My mom and soon my dad said loudly in unison, "No, you can now. I've been working on healing your legs for ten years."
My mother's voice carried absolute certainty. A confidence that bordered on the supernatural.
"Every day, Juan," she continued while my father's hands steadied me in the sitting position. "Using techniques the traditional doctors couldn't understand or appreciate. Your father thought I was crazy at first, but he supported me anyway."
There was something mysterious in her explanation. It suggested healing methods beyond conventional medicine.
And my dad's hand grabbed mine.
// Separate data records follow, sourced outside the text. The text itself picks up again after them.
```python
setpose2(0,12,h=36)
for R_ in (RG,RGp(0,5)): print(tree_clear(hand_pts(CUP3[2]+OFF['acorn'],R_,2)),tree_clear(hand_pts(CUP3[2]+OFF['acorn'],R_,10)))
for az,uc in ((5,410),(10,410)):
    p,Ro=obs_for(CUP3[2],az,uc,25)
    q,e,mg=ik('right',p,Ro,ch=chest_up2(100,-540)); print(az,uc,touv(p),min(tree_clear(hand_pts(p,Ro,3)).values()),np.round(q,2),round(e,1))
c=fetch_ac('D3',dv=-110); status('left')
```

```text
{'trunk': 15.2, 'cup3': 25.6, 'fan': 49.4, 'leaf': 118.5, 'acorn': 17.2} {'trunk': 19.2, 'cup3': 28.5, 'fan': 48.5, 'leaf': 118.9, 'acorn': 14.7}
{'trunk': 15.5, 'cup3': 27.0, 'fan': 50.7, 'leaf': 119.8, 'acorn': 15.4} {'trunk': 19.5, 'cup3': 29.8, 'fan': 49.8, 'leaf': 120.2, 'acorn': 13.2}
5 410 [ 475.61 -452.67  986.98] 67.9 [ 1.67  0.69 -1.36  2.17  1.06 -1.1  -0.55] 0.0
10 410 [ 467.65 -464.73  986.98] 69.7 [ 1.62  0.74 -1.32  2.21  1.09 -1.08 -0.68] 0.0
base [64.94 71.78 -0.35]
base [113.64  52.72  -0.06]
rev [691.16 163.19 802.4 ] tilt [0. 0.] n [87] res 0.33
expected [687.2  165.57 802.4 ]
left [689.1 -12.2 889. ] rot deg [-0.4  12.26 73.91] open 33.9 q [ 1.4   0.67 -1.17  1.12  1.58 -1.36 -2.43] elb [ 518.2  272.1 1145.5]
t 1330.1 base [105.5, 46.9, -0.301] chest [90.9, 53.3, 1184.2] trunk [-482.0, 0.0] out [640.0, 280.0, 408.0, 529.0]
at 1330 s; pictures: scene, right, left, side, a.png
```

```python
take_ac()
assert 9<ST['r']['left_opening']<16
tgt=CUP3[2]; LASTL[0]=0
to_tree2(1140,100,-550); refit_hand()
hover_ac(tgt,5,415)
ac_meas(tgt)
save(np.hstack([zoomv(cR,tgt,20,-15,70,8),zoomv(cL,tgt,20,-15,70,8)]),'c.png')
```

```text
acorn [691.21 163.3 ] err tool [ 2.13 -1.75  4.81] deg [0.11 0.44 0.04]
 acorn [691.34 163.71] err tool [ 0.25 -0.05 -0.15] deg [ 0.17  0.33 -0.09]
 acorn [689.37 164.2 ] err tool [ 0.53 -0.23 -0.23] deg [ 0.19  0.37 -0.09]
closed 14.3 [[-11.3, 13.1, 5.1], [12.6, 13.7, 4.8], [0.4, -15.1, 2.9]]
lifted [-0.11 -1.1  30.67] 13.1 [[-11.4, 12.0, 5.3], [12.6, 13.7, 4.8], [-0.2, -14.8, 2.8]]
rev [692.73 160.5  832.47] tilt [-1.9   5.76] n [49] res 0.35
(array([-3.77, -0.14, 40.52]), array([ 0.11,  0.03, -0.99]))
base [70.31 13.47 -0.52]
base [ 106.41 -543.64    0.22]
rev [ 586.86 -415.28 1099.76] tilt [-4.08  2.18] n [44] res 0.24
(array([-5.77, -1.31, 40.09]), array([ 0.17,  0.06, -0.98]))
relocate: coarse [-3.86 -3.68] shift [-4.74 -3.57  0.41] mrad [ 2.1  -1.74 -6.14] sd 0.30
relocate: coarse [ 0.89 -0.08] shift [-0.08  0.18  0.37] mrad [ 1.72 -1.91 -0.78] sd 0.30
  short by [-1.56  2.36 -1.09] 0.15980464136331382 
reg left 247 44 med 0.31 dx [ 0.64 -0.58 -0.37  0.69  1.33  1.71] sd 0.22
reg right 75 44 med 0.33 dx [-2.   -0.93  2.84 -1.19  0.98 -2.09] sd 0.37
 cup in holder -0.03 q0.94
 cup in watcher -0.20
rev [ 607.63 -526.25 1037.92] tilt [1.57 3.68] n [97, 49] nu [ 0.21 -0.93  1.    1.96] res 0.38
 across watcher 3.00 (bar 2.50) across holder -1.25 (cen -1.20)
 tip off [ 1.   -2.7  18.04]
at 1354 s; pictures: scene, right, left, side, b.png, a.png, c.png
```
His scent sent warmth and coverage to my heart just as it had when I was a child frightened by nightmares.
His voice, deeper and slightly rougher with age but still undeniably his, offered encouragement.
"Come on son. If not for yourself and us, then for your mate."
The word fell between us with the weight of significance. It raised questions I wasn't yet ready to process.
"She's waited so long, been so patient. Don't you think it's time?"
The gentle pressure in his voice suggested something momentous awaited beyond my self-imposed isolation.
I blinked rapidly. Confusion mounted with each new revelation. "Mate?"